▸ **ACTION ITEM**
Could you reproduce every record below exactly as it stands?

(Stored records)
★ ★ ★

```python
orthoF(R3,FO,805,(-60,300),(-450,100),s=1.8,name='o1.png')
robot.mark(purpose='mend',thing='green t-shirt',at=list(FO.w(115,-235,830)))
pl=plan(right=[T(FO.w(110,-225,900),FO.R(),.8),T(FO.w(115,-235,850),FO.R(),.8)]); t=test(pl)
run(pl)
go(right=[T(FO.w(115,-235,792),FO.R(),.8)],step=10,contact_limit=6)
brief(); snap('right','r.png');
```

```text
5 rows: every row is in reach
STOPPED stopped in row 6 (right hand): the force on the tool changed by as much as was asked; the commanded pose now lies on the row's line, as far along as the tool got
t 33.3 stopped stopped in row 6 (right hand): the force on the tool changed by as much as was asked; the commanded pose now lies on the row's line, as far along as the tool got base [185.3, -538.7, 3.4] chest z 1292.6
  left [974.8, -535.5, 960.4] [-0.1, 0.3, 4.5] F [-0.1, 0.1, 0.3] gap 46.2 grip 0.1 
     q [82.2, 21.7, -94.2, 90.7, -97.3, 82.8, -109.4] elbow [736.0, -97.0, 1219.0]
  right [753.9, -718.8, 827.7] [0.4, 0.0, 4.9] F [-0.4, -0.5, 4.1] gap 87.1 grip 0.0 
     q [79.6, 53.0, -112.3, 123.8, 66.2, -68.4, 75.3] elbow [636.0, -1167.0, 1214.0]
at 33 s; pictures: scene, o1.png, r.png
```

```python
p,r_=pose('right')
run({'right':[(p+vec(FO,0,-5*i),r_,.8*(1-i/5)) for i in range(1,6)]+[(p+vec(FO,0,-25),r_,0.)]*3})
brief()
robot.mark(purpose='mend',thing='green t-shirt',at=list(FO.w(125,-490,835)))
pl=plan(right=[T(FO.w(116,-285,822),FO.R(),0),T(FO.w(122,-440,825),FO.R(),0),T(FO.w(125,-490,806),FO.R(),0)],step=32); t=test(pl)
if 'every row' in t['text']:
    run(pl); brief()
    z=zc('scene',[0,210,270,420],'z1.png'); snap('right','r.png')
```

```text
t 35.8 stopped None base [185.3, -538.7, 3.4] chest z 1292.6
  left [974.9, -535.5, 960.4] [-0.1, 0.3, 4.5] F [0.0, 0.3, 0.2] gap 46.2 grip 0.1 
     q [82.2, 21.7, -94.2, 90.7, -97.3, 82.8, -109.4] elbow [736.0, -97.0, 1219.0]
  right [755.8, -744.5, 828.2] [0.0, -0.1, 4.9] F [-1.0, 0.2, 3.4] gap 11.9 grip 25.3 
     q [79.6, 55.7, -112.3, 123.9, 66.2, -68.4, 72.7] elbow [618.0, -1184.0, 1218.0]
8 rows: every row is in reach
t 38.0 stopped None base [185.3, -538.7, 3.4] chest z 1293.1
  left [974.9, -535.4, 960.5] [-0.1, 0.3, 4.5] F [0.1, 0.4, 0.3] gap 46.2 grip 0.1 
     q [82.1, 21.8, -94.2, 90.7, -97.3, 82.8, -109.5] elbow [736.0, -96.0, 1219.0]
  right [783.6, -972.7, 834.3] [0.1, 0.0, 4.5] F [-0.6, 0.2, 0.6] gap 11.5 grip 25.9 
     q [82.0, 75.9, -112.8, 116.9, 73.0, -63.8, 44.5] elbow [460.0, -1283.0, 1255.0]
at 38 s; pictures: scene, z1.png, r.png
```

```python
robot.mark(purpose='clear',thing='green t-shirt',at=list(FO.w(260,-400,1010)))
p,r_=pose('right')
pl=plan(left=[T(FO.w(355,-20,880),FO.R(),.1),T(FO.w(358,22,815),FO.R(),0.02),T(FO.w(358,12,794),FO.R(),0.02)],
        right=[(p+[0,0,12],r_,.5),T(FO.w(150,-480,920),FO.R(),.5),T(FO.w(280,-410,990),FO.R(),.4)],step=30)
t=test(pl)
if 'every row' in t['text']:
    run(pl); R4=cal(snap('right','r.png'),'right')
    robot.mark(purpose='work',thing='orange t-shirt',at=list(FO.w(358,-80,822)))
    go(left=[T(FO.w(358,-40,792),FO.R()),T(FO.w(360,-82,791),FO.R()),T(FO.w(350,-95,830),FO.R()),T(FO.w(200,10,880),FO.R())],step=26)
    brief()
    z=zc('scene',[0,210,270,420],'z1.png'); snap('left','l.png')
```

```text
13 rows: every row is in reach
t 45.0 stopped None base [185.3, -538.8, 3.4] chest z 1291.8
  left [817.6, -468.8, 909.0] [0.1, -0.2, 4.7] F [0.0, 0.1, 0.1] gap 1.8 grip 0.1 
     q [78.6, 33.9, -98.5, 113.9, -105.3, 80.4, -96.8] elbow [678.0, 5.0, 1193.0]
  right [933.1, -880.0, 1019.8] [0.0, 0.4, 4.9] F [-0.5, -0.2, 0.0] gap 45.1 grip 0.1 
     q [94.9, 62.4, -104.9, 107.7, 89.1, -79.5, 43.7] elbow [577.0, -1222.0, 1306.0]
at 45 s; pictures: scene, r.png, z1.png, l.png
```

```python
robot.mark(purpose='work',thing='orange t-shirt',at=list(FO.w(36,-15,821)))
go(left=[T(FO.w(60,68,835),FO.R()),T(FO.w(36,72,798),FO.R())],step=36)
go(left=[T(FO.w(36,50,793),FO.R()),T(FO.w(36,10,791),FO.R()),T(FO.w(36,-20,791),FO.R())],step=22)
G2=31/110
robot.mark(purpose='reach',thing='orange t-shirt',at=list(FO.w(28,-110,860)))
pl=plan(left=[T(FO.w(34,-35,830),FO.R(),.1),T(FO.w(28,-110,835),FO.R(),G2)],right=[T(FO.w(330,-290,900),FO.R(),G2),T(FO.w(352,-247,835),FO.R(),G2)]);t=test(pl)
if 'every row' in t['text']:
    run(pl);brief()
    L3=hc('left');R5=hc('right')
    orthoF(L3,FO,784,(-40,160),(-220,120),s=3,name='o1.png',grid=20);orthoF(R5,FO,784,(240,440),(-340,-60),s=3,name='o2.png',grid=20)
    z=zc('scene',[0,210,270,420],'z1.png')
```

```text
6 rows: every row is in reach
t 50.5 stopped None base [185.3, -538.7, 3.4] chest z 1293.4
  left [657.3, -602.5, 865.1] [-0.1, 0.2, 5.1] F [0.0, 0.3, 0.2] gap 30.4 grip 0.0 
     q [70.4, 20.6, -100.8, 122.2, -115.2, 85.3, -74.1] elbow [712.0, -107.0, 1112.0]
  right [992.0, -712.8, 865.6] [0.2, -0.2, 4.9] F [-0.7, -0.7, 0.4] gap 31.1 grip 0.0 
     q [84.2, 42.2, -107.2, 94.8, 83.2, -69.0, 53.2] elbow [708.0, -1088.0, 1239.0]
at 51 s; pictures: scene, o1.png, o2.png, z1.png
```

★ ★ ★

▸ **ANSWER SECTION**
```python
orthoF(R3,FO,805,(-60,300),(-450,100),s=1.8,name='o1.png')
robot.mark(purpose='mend',thing='green t-shirt',at=list(FO.w(115,-235,830)))
pl=plan(right=[T(FO.w(110,-225,900),FO.R(),.8),T(FO.w(115,-235,850),FO.R(),.8)]); t=test(pl)
run(pl)
go(right=[T(FO.w(115,-235,792),FO.R(),.8)],step=10,contact_limit=6)
brief(); snap('right','r.png');
```

```text
5 rows: every row is in reach
STOPPED stopped in row 6 (right hand): the force on the tool changed by as much as was asked; the commanded pose now lies on the row's line, as far along as the tool got
t 33.3 stopped stopped in row 6 (right hand): the force on the tool changed by as much as was asked; the commanded pose now lies on the row's line, as far along as the tool got base [185.3, -538.7, 3.4] chest z 1292.6
  left [974.8, -535.5, 960.4] [-0.1, 0.3, 4.5] F [-0.1, 0.1, 0.3] gap 46.2 grip 0.1 
     q [82.2, 21.7, -94.2, 90.7, -97.3, 82.8, -109.4] elbow [736.0, -97.0, 1219.0]
  right [753.9, -718.8, 827.7] [0.4, 0.0, 4.9] F [-0.4, -0.5, 4.1] gap 87.1 grip 0.0 
     q [79.6, 53.0, -112.3, 123.8, 66.2, -68.4, 75.3] elbow [636.0, -1167.0, 1214.0]
at 33 s; pictures: scene, o1.png, r.png
```

```python
p,r_=pose('right')
run({'right':[(p+vec(FO,0,-5*i),r_,.8*(1-i/5)) for i in range(1,6)]+[(p+vec(FO,0,-25),r_,0.)]*3})
brief()
robot.mark(purpose='mend',thing='green t-shirt',at=list(FO.w(125,-490,835)))
pl=plan(right=[T(FO.w(116,-285,822),FO.R(),0),T(FO.w(122,-440,825),FO.R(),0),T(FO.w(125,-490,806),FO.R(),0)],step=32); t=test(pl)
if 'every row' in t['text']:
    run(pl); brief()
    z=zc('scene',[0,210,270,420],'z1.png'); snap('right','r.png')
```

```text
t 35.8 stopped None base [185.3, -538.7, 3.4] chest z 1292.6
  left [974.9, -535.5, 960.4] [-0.1, 0.3, 4.5] F [0.0, 0.3, 0.2] gap 46.2 grip 0.1 
     q [82.2, 21.7, -94.2, 90.7, -97.3, 82.8, -109.4] elbow [736.0, -97.0, 1219.0]
  right [755.8, -744.5, 828.2] [0.0, -0.1, 4.9] F [-1.0, 0.2, 3.4] gap 11.9 grip 25.3 
     q [79.6, 55.7, -112.3, 123.9, 66.2, -68.4, 72.7] elbow [618.0, -1184.0, 1218.0]
8 rows: every row is in reach
t 38.0 stopped None base [185.3, -538.7, 3.4] chest z 1293.1
  left [974.9, -535.4, 960.5] [-0.1, 0.3, 4.5] F [0.1, 0.4, 0.3] gap 46.2 grip 0.1 
     q [82.1, 21.8, -94.2, 90.7, -97.3, 82.8, -109.5] elbow [736.0, -96.0, 1219.0]
  right [783.6, -972.7, 834.3] [0.1, 0.0, 4.5] F [-0.6, 0.2, 0.6] gap 11.5 grip 25.9 
     q [82.0, 75.9, -112.8, 116.9, 73.0, -63.8, 44.5] elbow [460.0, -1283.0, 1255.0]
at 38 s; pictures: scene, z1.png, r.png
```

```python
robot.mark(purpose='clear',thing='green t-shirt',at=list(FO.w(260,-400,1010)))
p,r_=pose('right')
pl=plan(left=[T(FO.w(355,-20,880),FO.R(),.1),T(FO.w(358,22,815),FO.R(),0.02),T(FO.w(358,12,794),FO.R(),0.02)],
        right=[(p+[0,0,12],r_,.5),T(FO.w(150,-480,920),FO.R(),.5),T(FO.w(280,-410,990),FO.R(),.4)],step=30)
t=test(pl)
if 'every row' in t['text']:
    run(pl); R4=cal(snap('right','r.png'),'right')
    robot.mark(purpose='work',thing='orange t-shirt',at=list(FO.w(358,-80,822)))
    go(left=[T(FO.w(358,-40,792),FO.R()),T(FO.w(360,-82,791),FO.R()),T(FO.w(350,-95,830),FO.R()),T(FO.w(200,10,880),FO.R())],step=26)
    brief()
    z=zc('scene',[0,210,270,420],'z1.png'); snap('left','l.png')
```

```text
13 rows: every row is in reach
t 45.0 stopped None base [185.3, -538.8, 3.4] chest z 1291.8
  left [817.6, -468.8, 909.0] [0.1, -0.2, 4.7] F [0.0, 0.1, 0.1] gap 1.8 grip 0.1 
     q [78.6, 33.9, -98.5, 113.9, -105.3, 80.4, -96.8] elbow [678.0, 5.0, 1193.0]
  right [933.1, -880.0, 1019.8] [0.0, 0.4, 4.9] F [-0.5, -0.2, 0.0] gap 45.1 grip 0.1 
     q [94.9, 62.4, -104.9, 107.7, 89.1, -79.5, 43.7] elbow [577.0, -1222.0, 1306.0]
at 45 s; pictures: scene, r.png, z1.png, l.png
```

```python
robot.mark(purpose='work',thing='orange t-shirt',at=list(FO.w(36,-15,821)))
go(left=[T(FO.w(60,68,835),FO.R()),T(FO.w(36,72,798),FO.R())],step=36)
go(left=[T(FO.w(36,50,793),FO.R()),T(FO.w(36,10,791),FO.R()),T(FO.w(36,-20,791),FO.R())],step=22)
G2=31/110
robot.mark(purpose='reach',thing='orange t-shirt',at=list(FO.w(28,-110,860)))
pl=plan(left=[T(FO.w(34,-35,830),FO.R(),.1),T(FO.w(28,-110,835),FO.R(),G2)],right=[T(FO.w(330,-290,900),FO.R(),G2),T(FO.w(352,-247,835),FO.R(),G2)]);t=test(pl)
if 'every row' in t['text']:
    run(pl);brief()
    L3=hc('left');R5=hc('right')
    orthoF(L3,FO,784,(-40,160),(-220,120),s=3,name='o1.png',grid=20);orthoF(R5,FO,784,(240,440),(-340,-60),s=3,name='o2.png',grid=20)
    z=zc('scene',[0,210,270,420],'z1.png')
```

```text
6 rows: every row is in reach
t 50.5 stopped None base [185.3, -538.7, 3.4] chest z 1293.4
  left [657.3, -602.5, 865.1] [-0.1, 0.2, 5.1] F [0.0, 0.3, 0.2] gap 30.4 grip 0.0 
     q [70.4, 20.6, -100.8, 122.2, -115.2, 85.3, -74.1] elbow [712.0, -107.0, 1112.0]
  right [992.0, -712.8, 865.6] [0.2, -0.2, 4.9] F [-0.7, -0.7, 0.4] gap 31.1 grip 0.0 
     q [84.2, 42.2, -107.2, 94.8, 83.2, -69.0, 53.2] elbow [708.0, -1088.0, 1239.0]
at 51 s; pictures: scene, o1.png, o2.png, z1.png
```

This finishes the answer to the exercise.